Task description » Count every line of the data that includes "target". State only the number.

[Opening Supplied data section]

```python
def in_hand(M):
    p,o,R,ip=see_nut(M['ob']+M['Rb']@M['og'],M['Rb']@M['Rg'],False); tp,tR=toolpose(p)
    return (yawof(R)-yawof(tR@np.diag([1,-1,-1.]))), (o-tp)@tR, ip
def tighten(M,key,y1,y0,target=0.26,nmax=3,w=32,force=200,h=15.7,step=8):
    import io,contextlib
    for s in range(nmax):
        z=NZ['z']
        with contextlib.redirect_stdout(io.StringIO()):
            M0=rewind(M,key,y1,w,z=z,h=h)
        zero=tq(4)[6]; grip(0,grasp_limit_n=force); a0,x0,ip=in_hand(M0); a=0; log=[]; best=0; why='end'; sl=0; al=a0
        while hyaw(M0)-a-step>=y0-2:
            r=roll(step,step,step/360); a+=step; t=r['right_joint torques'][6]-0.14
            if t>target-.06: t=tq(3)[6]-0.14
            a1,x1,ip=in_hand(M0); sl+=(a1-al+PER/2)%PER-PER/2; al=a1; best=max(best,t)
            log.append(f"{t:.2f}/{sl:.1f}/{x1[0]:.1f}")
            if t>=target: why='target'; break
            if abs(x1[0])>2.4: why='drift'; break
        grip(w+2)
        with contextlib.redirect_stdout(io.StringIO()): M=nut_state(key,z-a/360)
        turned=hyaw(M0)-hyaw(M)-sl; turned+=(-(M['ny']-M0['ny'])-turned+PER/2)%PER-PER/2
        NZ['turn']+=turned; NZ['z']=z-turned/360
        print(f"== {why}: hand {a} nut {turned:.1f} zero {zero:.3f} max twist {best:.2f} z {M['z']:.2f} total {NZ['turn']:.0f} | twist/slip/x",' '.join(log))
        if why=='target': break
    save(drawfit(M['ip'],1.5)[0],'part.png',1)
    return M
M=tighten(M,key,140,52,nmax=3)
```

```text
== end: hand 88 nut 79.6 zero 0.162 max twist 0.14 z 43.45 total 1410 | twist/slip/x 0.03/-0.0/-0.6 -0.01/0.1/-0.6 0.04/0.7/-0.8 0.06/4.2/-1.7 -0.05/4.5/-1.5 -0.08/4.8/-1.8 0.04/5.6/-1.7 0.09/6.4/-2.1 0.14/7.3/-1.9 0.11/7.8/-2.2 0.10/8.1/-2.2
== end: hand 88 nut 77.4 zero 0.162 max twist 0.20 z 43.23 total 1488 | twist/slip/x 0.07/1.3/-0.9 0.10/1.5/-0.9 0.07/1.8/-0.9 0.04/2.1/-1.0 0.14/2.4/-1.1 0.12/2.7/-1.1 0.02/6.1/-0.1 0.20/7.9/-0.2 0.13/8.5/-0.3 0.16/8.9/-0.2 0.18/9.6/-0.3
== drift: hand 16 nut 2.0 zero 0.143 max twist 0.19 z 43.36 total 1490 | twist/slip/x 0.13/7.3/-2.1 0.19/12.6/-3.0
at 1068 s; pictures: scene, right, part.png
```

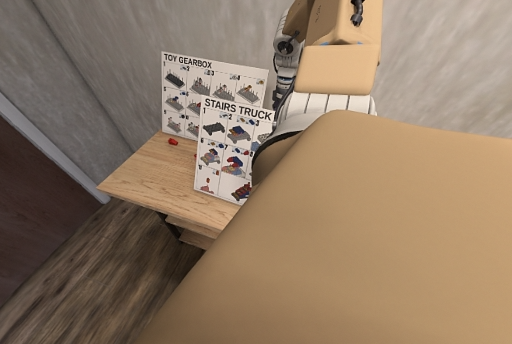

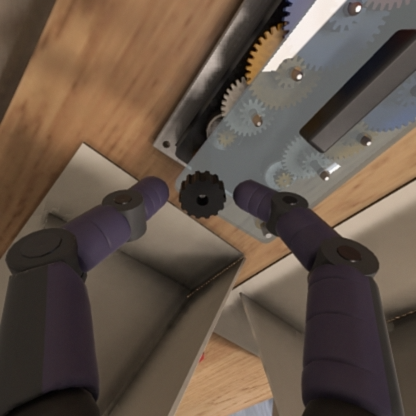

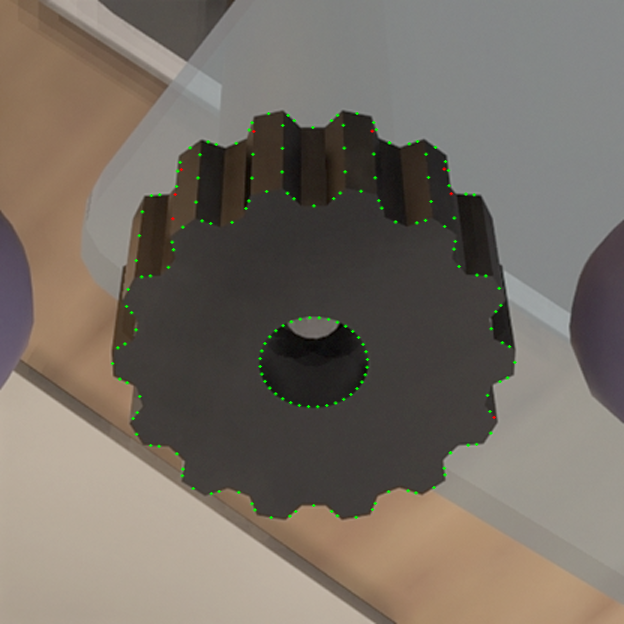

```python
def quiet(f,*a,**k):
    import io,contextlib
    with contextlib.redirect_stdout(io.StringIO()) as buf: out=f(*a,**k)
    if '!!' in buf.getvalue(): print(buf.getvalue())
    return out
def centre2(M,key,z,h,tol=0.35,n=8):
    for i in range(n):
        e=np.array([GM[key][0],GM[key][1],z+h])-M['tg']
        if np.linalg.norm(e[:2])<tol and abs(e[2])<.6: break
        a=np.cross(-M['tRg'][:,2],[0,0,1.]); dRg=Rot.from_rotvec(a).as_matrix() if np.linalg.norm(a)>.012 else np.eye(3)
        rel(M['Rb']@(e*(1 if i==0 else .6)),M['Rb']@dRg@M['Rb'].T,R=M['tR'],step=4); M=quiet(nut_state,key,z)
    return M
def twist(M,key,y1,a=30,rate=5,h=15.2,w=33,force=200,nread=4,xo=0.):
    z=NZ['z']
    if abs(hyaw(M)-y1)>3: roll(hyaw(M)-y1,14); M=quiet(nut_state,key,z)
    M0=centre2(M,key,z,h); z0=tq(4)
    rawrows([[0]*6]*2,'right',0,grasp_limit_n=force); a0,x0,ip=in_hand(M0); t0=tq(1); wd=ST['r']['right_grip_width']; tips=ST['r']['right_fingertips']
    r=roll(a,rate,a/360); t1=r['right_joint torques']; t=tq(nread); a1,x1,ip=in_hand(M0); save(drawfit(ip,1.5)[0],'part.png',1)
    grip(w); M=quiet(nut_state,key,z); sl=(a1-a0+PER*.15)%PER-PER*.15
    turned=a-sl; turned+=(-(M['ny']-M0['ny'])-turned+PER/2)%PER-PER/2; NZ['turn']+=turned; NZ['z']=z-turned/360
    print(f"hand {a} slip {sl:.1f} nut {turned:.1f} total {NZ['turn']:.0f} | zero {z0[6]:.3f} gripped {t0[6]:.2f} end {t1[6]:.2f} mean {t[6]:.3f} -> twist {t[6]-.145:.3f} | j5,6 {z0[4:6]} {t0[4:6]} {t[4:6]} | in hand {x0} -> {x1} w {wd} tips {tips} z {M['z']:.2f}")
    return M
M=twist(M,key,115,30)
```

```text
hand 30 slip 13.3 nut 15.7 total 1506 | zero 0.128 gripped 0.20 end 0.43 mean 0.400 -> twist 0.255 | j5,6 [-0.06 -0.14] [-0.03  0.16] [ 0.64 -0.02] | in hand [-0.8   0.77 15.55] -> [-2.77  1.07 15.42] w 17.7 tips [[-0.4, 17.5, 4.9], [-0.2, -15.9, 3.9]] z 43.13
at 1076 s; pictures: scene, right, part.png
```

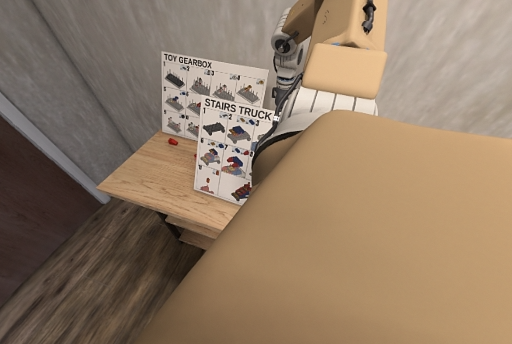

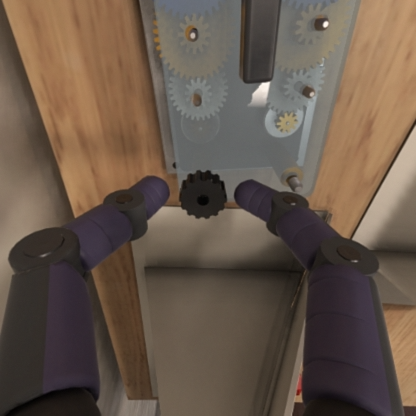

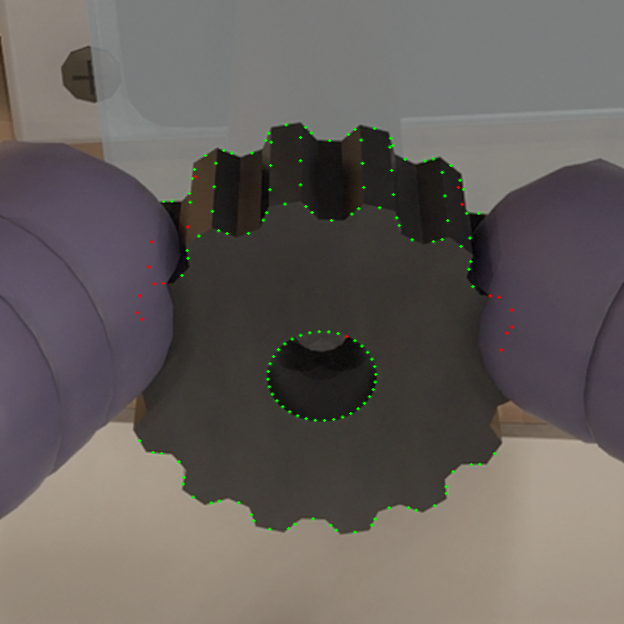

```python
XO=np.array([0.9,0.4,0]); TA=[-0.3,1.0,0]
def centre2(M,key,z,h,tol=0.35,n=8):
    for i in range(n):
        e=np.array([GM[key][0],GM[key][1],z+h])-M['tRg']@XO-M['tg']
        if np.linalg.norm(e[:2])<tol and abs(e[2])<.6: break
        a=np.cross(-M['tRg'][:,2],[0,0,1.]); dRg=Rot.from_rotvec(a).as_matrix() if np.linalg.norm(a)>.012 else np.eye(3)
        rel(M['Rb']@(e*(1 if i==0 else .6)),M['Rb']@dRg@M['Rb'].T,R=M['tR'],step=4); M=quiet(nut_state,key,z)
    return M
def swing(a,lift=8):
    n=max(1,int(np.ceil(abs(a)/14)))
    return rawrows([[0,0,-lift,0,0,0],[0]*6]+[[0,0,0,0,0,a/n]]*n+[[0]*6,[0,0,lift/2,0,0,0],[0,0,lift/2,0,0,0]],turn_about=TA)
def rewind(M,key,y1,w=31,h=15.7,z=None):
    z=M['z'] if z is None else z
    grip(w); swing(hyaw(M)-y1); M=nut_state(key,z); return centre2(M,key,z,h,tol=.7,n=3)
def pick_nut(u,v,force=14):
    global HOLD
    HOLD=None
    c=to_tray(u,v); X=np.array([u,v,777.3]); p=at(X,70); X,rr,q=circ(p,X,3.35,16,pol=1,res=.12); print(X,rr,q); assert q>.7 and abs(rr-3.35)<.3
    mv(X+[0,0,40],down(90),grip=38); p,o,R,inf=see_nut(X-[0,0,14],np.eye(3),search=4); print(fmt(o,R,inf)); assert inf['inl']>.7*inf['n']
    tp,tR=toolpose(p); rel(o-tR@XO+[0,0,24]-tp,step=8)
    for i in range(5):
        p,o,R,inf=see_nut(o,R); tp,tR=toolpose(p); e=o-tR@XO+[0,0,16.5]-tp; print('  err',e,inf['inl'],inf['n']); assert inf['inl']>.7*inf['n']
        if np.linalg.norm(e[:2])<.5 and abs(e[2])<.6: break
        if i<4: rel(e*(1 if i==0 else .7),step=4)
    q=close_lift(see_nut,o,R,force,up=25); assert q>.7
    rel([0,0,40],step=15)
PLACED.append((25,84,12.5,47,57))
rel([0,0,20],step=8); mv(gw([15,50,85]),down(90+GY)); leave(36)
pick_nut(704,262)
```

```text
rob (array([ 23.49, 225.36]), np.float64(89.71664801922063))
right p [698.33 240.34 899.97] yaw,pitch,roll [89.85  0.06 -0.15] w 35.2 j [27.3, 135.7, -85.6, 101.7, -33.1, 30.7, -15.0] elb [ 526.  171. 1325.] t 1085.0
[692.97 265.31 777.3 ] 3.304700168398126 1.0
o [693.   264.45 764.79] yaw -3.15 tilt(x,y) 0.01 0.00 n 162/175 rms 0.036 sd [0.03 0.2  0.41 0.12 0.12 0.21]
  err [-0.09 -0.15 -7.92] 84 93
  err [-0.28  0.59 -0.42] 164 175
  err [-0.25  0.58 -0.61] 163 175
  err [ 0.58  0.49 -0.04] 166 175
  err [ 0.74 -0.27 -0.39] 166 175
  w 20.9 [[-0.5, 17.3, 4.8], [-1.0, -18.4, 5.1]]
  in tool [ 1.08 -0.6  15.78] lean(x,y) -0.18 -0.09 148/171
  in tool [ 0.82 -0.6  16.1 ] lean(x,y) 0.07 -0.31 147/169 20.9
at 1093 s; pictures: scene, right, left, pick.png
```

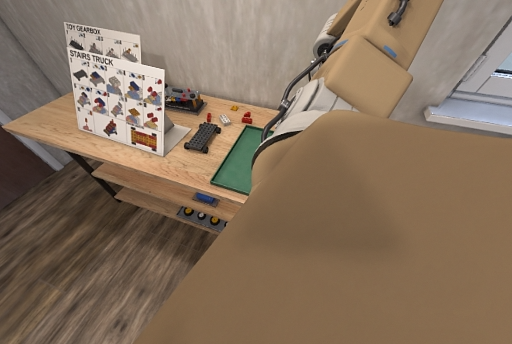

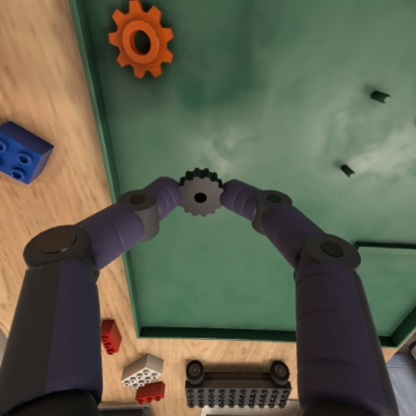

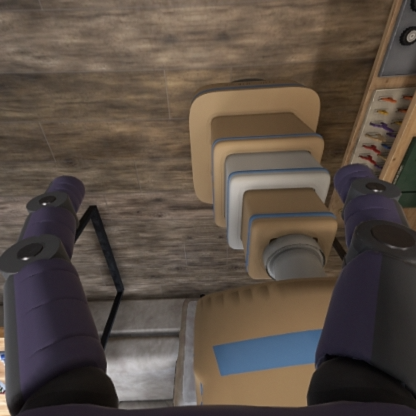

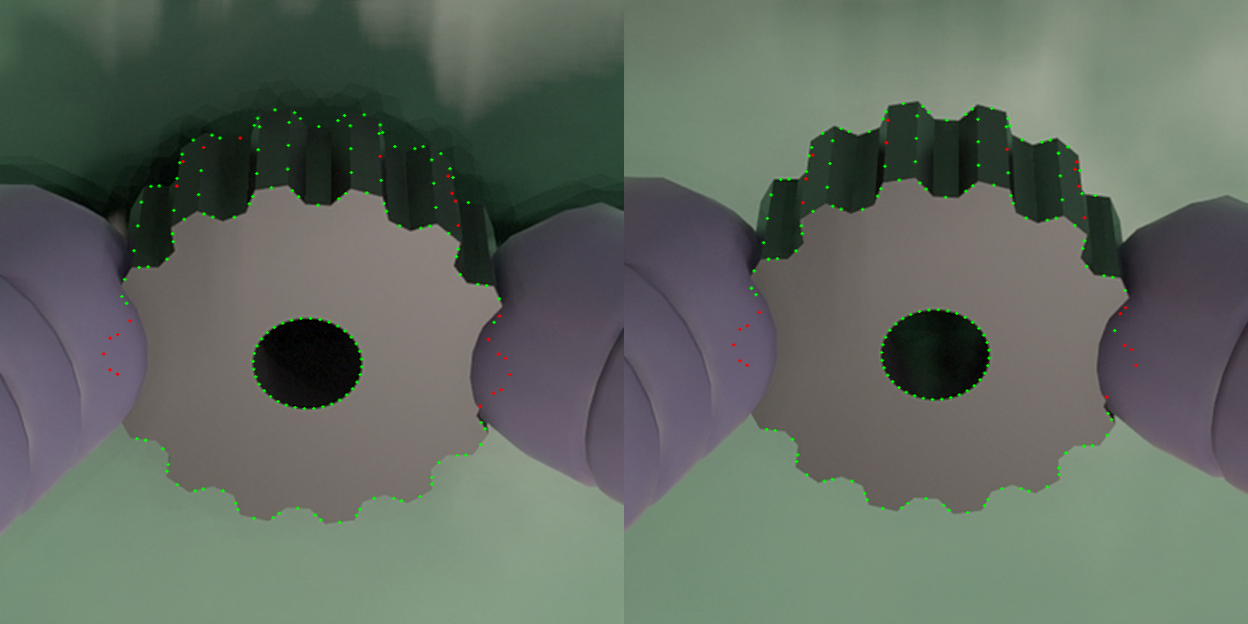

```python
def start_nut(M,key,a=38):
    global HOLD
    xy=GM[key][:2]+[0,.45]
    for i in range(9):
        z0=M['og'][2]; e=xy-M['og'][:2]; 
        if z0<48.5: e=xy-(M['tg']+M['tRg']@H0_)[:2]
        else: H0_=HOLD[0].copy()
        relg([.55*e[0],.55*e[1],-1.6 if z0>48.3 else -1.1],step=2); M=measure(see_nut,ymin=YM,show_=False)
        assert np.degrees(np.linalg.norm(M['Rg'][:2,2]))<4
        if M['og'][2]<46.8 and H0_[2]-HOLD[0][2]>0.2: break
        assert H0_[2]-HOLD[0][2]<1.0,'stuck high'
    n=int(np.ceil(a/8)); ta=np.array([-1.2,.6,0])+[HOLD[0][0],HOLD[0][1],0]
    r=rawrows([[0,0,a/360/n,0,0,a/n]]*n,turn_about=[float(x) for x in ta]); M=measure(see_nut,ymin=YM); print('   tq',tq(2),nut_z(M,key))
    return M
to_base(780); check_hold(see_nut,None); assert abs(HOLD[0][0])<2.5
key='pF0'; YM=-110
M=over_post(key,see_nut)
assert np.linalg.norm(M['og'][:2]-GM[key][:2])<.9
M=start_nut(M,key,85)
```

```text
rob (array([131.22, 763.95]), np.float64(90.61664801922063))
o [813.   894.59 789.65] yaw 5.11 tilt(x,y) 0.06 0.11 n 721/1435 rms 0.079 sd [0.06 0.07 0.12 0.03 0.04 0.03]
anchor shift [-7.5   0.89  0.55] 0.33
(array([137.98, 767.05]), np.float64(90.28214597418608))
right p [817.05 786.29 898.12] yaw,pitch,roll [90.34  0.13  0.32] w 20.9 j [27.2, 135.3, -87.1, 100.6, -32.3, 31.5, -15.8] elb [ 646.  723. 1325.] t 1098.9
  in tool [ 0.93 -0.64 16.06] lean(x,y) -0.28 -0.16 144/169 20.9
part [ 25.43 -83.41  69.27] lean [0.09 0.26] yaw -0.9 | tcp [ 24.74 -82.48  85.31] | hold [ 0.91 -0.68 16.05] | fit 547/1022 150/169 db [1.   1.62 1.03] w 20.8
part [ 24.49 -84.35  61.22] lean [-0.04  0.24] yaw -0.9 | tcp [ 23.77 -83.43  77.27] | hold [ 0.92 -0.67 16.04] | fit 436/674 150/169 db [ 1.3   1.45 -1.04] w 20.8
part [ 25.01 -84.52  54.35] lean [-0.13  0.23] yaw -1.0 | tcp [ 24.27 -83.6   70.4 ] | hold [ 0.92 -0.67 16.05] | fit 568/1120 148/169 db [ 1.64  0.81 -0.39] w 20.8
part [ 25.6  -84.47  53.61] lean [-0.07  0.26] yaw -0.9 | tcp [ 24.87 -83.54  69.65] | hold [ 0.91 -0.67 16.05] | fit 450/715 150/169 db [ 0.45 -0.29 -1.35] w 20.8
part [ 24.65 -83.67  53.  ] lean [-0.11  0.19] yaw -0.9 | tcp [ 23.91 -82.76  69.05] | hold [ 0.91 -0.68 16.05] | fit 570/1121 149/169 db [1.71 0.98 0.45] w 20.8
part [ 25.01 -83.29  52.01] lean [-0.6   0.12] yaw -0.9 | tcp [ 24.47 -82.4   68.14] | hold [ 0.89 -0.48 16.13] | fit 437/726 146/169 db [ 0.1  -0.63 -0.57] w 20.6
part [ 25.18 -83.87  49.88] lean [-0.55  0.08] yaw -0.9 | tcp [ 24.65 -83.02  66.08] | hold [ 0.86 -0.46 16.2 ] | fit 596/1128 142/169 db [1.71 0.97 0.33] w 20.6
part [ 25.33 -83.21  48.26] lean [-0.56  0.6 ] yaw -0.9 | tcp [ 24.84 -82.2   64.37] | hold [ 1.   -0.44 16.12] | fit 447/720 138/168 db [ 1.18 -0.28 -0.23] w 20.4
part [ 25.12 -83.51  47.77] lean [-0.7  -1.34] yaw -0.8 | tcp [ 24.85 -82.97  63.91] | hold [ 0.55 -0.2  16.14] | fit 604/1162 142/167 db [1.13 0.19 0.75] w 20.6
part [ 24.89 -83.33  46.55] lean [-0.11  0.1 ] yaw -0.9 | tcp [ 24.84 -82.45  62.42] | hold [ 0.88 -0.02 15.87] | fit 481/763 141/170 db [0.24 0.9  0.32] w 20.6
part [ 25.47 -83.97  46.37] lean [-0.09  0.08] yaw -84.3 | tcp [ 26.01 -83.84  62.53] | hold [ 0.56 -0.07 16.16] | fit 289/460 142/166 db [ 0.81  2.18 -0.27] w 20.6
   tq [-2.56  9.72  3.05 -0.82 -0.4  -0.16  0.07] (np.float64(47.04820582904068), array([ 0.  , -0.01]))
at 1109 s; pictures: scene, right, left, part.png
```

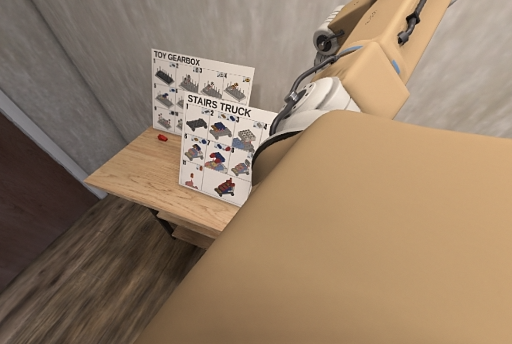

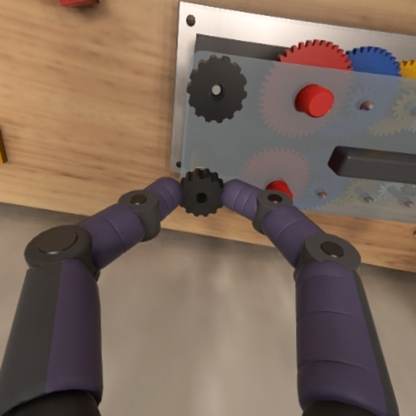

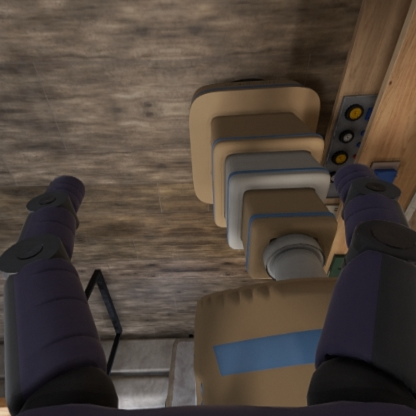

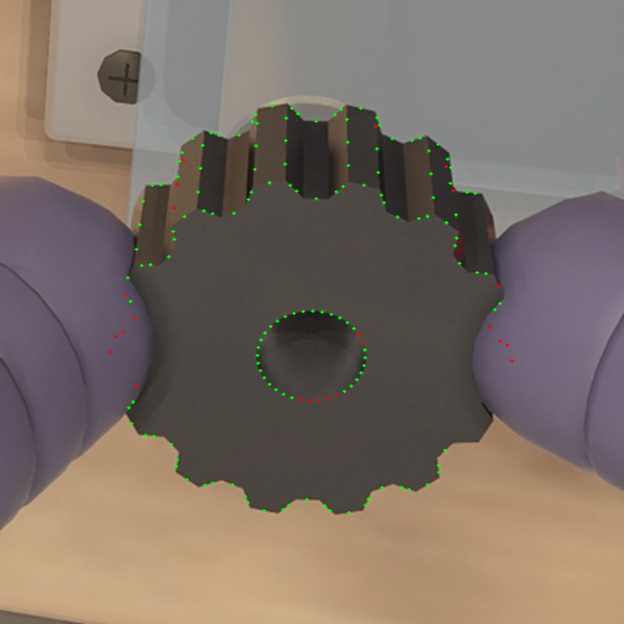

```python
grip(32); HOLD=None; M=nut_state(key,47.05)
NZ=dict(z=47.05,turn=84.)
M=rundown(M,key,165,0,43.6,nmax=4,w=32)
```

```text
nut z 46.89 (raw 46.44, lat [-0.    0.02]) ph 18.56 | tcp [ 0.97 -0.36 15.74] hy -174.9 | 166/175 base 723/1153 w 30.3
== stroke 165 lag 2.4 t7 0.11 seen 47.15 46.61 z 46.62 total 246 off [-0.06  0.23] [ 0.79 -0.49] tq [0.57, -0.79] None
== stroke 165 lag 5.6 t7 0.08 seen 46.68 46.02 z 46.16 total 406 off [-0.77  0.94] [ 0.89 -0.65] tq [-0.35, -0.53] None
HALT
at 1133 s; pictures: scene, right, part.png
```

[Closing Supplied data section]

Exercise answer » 4